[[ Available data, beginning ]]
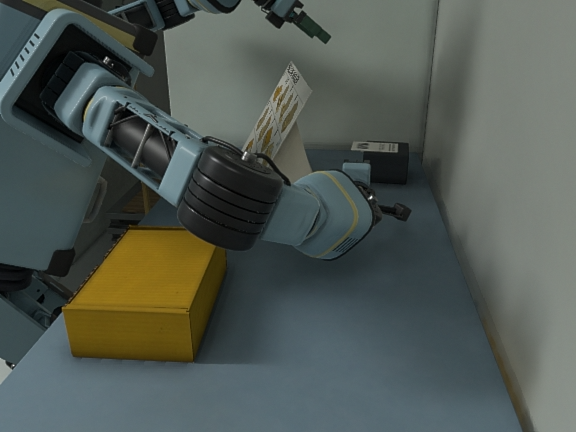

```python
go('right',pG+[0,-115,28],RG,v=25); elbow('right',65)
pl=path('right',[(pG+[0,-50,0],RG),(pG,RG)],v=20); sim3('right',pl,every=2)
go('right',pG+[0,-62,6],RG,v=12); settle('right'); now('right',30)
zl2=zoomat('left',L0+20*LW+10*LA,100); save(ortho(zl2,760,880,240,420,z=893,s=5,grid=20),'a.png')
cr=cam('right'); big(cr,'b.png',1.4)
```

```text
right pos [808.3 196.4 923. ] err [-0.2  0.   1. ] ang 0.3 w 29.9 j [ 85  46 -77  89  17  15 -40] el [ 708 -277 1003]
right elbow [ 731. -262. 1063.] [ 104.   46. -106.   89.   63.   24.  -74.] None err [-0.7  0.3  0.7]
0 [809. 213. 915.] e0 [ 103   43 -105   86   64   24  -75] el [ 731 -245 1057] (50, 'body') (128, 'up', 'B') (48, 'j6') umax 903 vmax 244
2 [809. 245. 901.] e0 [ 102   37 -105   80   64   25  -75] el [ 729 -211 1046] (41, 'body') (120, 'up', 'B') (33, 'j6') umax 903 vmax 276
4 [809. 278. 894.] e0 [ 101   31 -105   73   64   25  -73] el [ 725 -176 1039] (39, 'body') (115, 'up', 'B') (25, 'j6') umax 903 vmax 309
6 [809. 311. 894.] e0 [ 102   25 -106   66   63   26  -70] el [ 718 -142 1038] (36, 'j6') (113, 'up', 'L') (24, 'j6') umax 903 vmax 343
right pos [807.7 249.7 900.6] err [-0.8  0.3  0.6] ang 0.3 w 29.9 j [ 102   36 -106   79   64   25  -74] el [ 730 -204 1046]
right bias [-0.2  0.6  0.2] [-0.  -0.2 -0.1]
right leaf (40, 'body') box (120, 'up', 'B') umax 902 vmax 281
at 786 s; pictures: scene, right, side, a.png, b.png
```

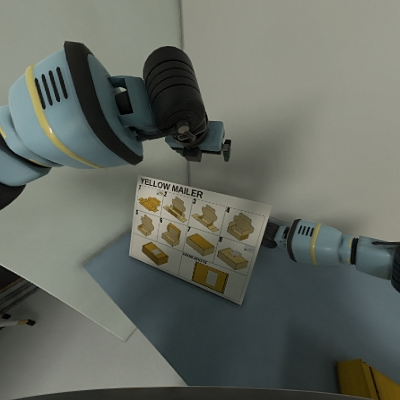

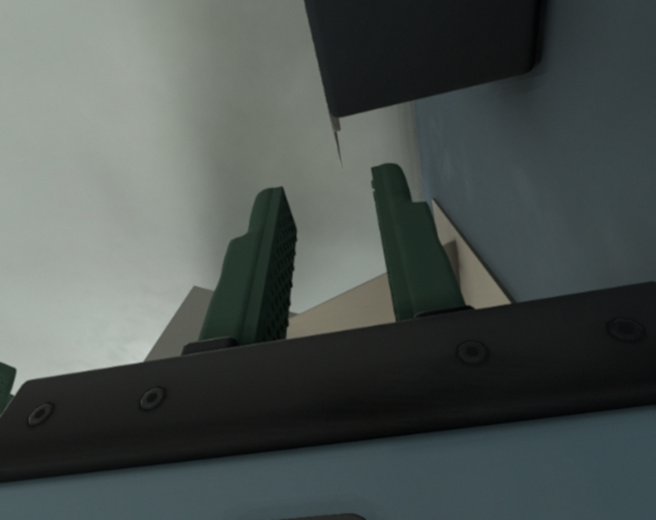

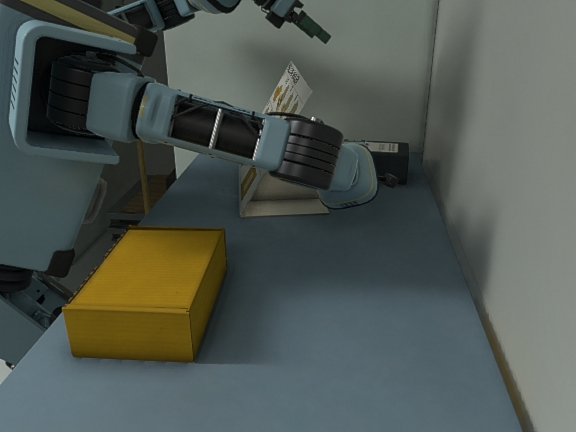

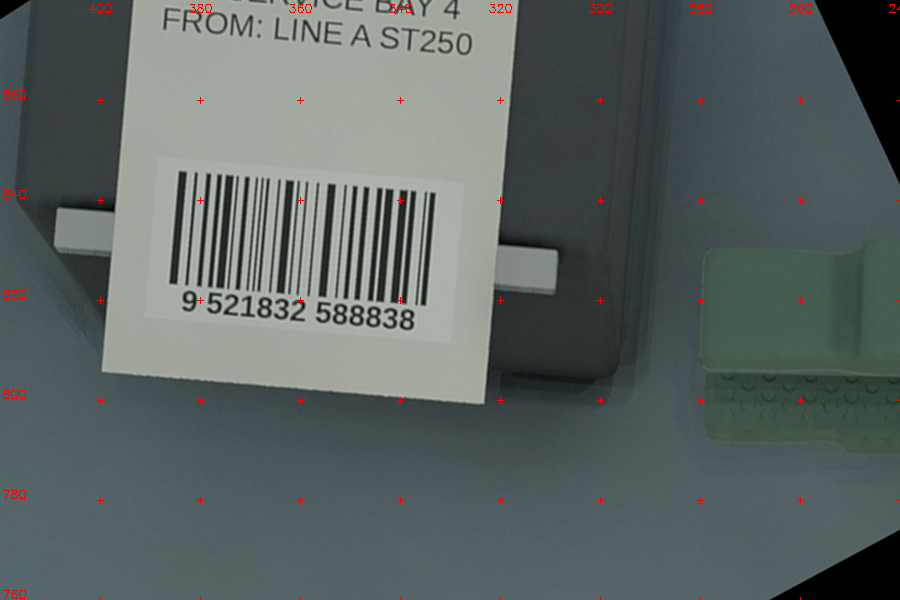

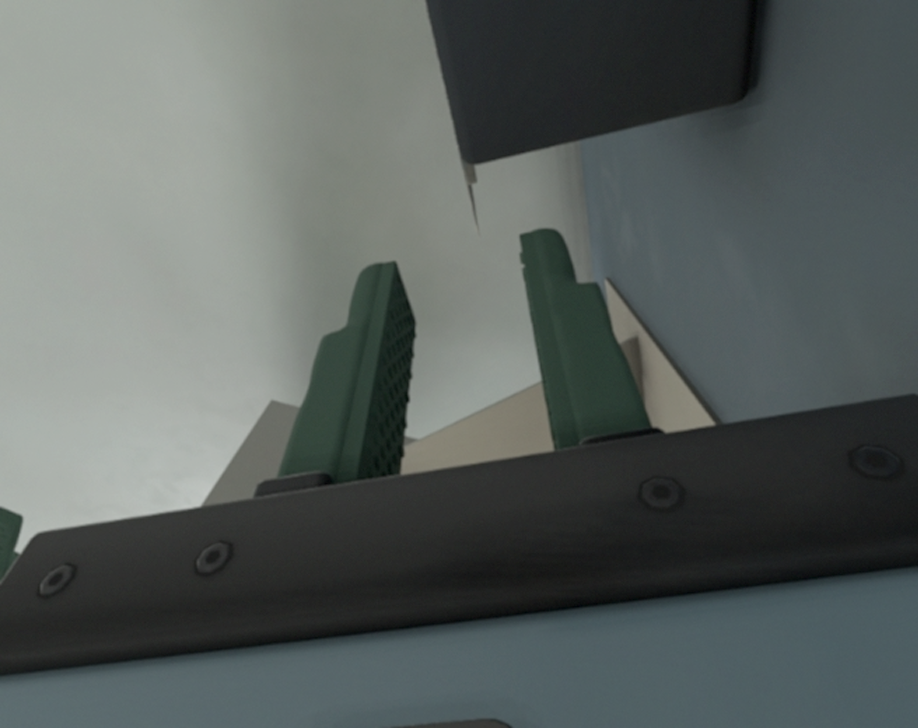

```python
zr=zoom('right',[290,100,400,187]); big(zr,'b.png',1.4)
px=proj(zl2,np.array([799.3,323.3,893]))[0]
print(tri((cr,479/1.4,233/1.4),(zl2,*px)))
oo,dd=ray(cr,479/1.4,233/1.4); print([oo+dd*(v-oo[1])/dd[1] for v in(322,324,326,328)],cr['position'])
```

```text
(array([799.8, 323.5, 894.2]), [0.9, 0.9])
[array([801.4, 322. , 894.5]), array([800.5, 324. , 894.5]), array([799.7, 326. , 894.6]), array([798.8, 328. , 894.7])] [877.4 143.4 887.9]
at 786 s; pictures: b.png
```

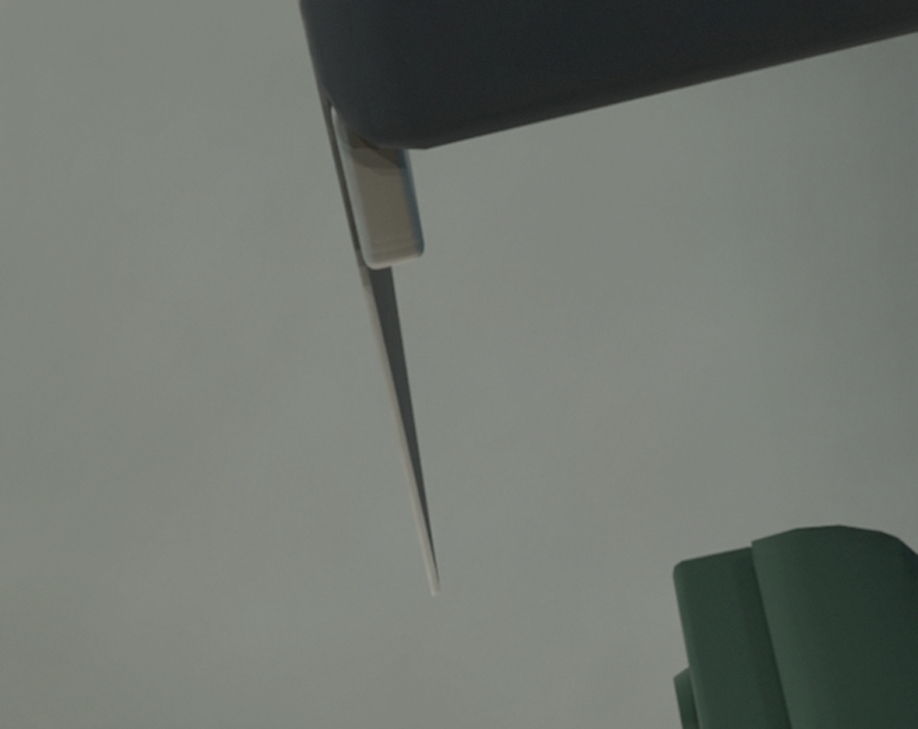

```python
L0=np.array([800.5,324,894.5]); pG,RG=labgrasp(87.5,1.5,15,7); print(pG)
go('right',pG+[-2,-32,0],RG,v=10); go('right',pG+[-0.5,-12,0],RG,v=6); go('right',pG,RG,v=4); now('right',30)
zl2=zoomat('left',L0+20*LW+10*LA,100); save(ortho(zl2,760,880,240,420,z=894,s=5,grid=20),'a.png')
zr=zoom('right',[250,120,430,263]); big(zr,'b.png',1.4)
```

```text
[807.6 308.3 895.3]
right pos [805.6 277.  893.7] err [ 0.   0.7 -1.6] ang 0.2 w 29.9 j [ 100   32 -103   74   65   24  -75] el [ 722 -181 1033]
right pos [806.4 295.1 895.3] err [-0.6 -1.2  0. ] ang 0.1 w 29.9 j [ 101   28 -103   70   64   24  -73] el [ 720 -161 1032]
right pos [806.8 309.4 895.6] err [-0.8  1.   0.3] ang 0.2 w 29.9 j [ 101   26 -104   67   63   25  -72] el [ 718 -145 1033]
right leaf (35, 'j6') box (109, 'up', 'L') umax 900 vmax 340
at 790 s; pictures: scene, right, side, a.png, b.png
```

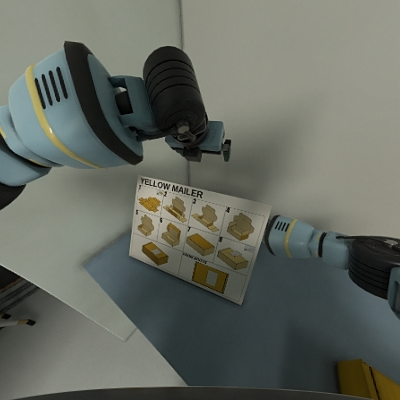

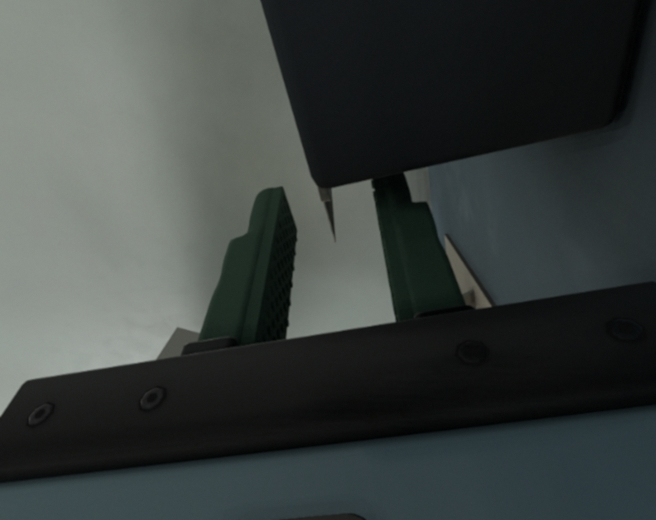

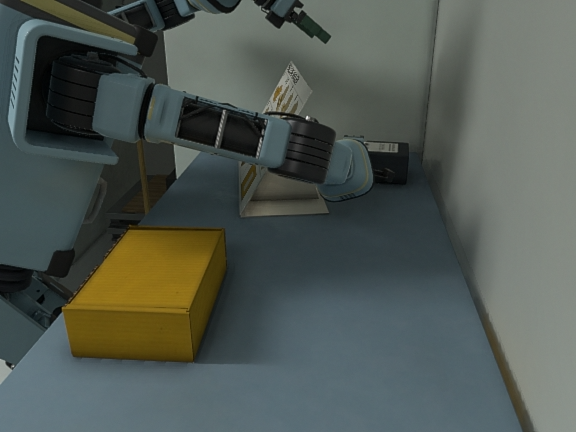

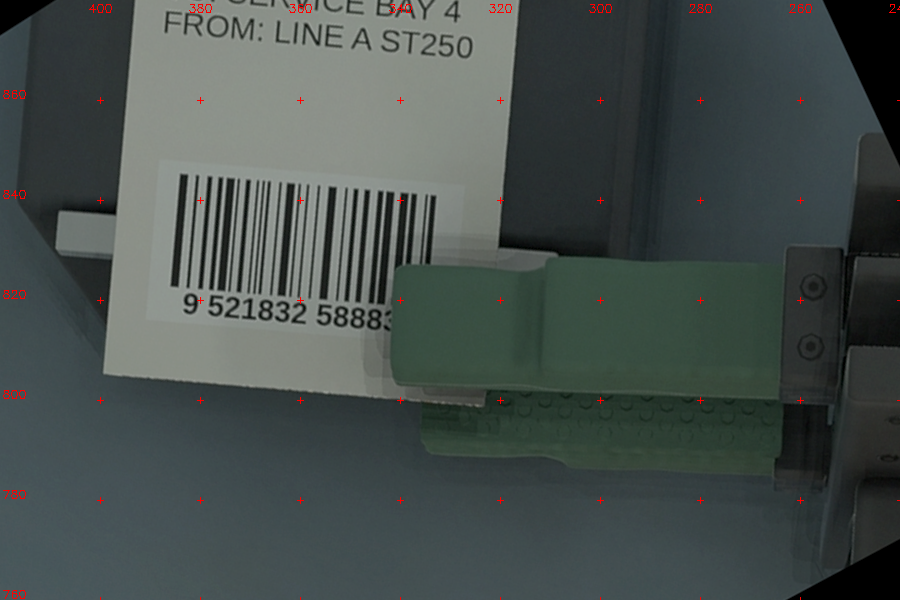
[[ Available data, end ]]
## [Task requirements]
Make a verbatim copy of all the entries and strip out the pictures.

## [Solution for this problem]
```python
go('right',pG+[0,-115,28],RG,v=25); elbow('right',65)
pl=path('right',[(pG+[0,-50,0],RG),(pG,RG)],v=20); sim3('right',pl,every=2)
go('right',pG+[0,-62,6],RG,v=12); settle('right'); now('right',30)
zl2=zoomat('left',L0+20*LW+10*LA,100); save(ortho(zl2,760,880,240,420,z=893,s=5,grid=20),'a.png')
cr=cam('right'); big(cr,'b.png',1.4)
```

```text
right pos [808.3 196.4 923. ] err [-0.2  0.   1. ] ang 0.3 w 29.9 j [ 85  46 -77  89  17  15 -40] el [ 708 -277 1003]
right elbow [ 731. -262. 1063.] [ 104.   46. -106.   89.   63.   24.  -74.] None err [-0.7  0.3  0.7]
0 [809. 213. 915.] e0 [ 103   43 -105   86   64   24  -75] el [ 731 -245 1057] (50, 'body') (128, 'up', 'B') (48, 'j6') umax 903 vmax 244
2 [809. 245. 901.] e0 [ 102   37 -105   80   64   25  -75] el [ 729 -211 1046] (41, 'body') (120, 'up', 'B') (33, 'j6') umax 903 vmax 276
4 [809. 278. 894.] e0 [ 101   31 -105   73   64   25  -73] el [ 725 -176 1039] (39, 'body') (115, 'up', 'B') (25, 'j6') umax 903 vmax 309
6 [809. 311. 894.] e0 [ 102   25 -106   66   63   26  -70] el [ 718 -142 1038] (36, 'j6') (113, 'up', 'L') (24, 'j6') umax 903 vmax 343
right pos [807.7 249.7 900.6] err [-0.8  0.3  0.6] ang 0.3 w 29.9 j [ 102   36 -106   79   64   25  -74] el [ 730 -204 1046]
right bias [-0.2  0.6  0.2] [-0.  -0.2 -0.1]
right leaf (40, 'body') box (120, 'up', 'B') umax 902 vmax 281
at 786 s; pictures: scene, right, side, a.png, b.png
```






```python
zr=zoom('right',[290,100,400,187]); big(zr,'b.png',1.4)
px=proj(zl2,np.array([799.3,323.3,893]))[0]
print(tri((cr,479/1.4,233/1.4),(zl2,*px)))
oo,dd=ray(cr,479/1.4,233/1.4); print([oo+dd*(v-oo[1])/dd[1] for v in(322,324,326,328)],cr['position'])
```

```text
(array([799.8, 323.5, 894.2]), [0.9, 0.9])
[array([801.4, 322. , 894.5]), array([800.5, 324. , 894.5]), array([799.7, 326. , 894.6]), array([798.8, 328. , 894.7])] [877.4 143.4 887.9]
at 786 s; pictures: b.png
```


```python
L0=np.array([800.5,324,894.5]); pG,RG=labgrasp(87.5,1.5,15,7); print(pG)
go('right',pG+[-2,-32,0],RG,v=10); go('right',pG+[-0.5,-12,0],RG,v=6); go('right',pG,RG,v=4); now('right',30)
zl2=zoomat('left',L0+20*LW+10*LA,100); save(ortho(zl2,760,880,240,420,z=894,s=5,grid=20),'a.png')
zr=zoom('right',[250,120,430,263]); big(zr,'b.png',1.4)
```

```text
[807.6 308.3 895.3]
right pos [805.6 277.  893.7] err [ 0.   0.7 -1.6] ang 0.2 w 29.9 j [ 100   32 -103   74   65   24  -75] el [ 722 -181 1033]
right pos [806.4 295.1 895.3] err [-0.6 -1.2  0. ] ang 0.1 w 29.9 j [ 101   28 -103   70   64   24  -73] el [ 720 -161 1032]
right pos [806.8 309.4 895.6] err [-0.8  1.   0.3] ang 0.2 w 29.9 j [ 101   26 -104   67   63   25  -72] el [ 718 -145 1033]
right leaf (35, 'j6') box (109, 'up', 'L') umax 900 vmax 340
at 790 s; pictures: scene, right, side, a.png, b.png
```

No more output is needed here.